Bulgaria was part of the Soviet block, but is now a member of both the EU and Nato (Russia was particularly annoyed recently when Bulgaria closed its airspace to Russian Airforce re-fuelling flights to Syria). However, new president elect Ruman Radev opposes the sanctions against Russia which were imposed by the EU following the Ukraine and Crimea crisis. Like Moldova’s Igor Dodon, he is calling for closer ties with Moscow. The Bulgarian prime minister, Boiko Borisov, has already tendered his resignation – his GERB government is pro-Europe – so there may well be early parliamentary elections, revolving around the ‘East or West’ question, in Bulgaria as well as Moldova.
These overtures have been welcomed enthusiastically by the Kremlin, just as it has welcomed the victory of Donald Trump, who has professed admiration for Putin and has said he will seek friendlier relations with Russia when he is president. But the pro-Russian declarations of the presidents elect of Bulgaria and Moldova could be even more significant and consequential than those of the president elect of the USA. The Balkans are physically caught between Russia and the West. They don’t have the breadth of the Atlantic to separate them from Russia. Their position has always left them vulnerable and sensitive, and their internal tug of war between East and West has always been potentially disastrous, not just for themselves but for the whole world.
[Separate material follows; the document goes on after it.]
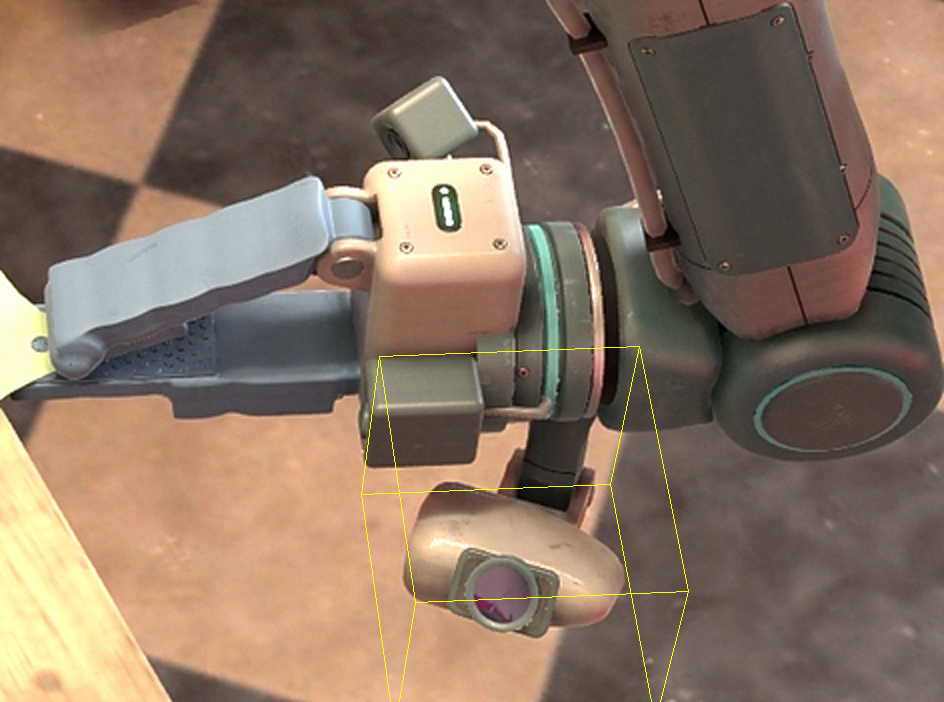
All that is evident enough in Ukraine’s current tragedy. Moldova itself has its own secessionist problem; its Russian-speaking region of Trans-Dneister – a long, thin stretch of land between the Dneister River and Ukraine – declared independence in 1991, and is one of the world’s “frozen conflicts”. It’s also evident in this week’s news from Poland that the remains of former president Lech Kaczynski are to be exhumed as part of a new investigation into the plane crash near Smolensk in Russia which killed him and other leading Polish figures in 2010.
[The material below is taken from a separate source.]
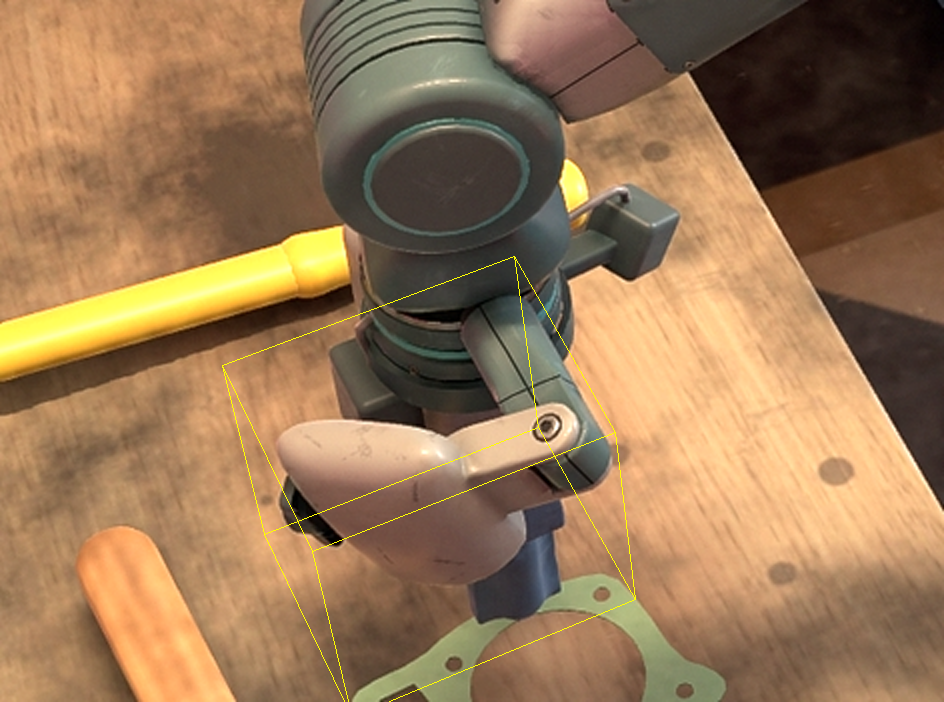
Last month there were elections in another Balkan state, Montenegro; not presidential elections, but parliamentary elections. And last week, the country’s chief special prosecutor revealed details of an alleged plot to assassinate the prime minister, Milo Djukanovic, on election day. Mr Djukanovic’s government is pro-EU and pro-Nato; the prosecutor claims that the alleged assassination attempt was part of a Russian-nationalist plot to overthrow the whole government, a pro-Russian coup. Twenty Montenegrins and Serbians have been arrested, including the former commander of Serbia’s special police force and a number who have allegedly fought for the Russian-backed separatists in Ukraine. The prosecutor claims that another forty people were involved, including Russian nationals, and that a professional hit-man was hired to fire the shot at the prime minister.
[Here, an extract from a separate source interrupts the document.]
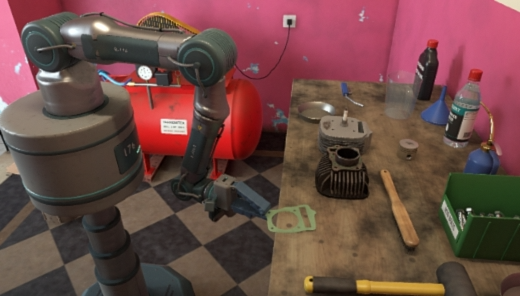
Luckily, that was the shot that did not echo around the world, as it were. But contemplating its possible consequences (in the spirit of counterfactual history, or of quantum physics’ alternative universes) is unnerving to say the least, especially in the light of the shot which did indeed echo around the world from the same neighbourhood just over one hundred years ago, fired by that other anti-West, pro-East assassin, Gavrilo Princip, in Sarajevo on 28 June 1914.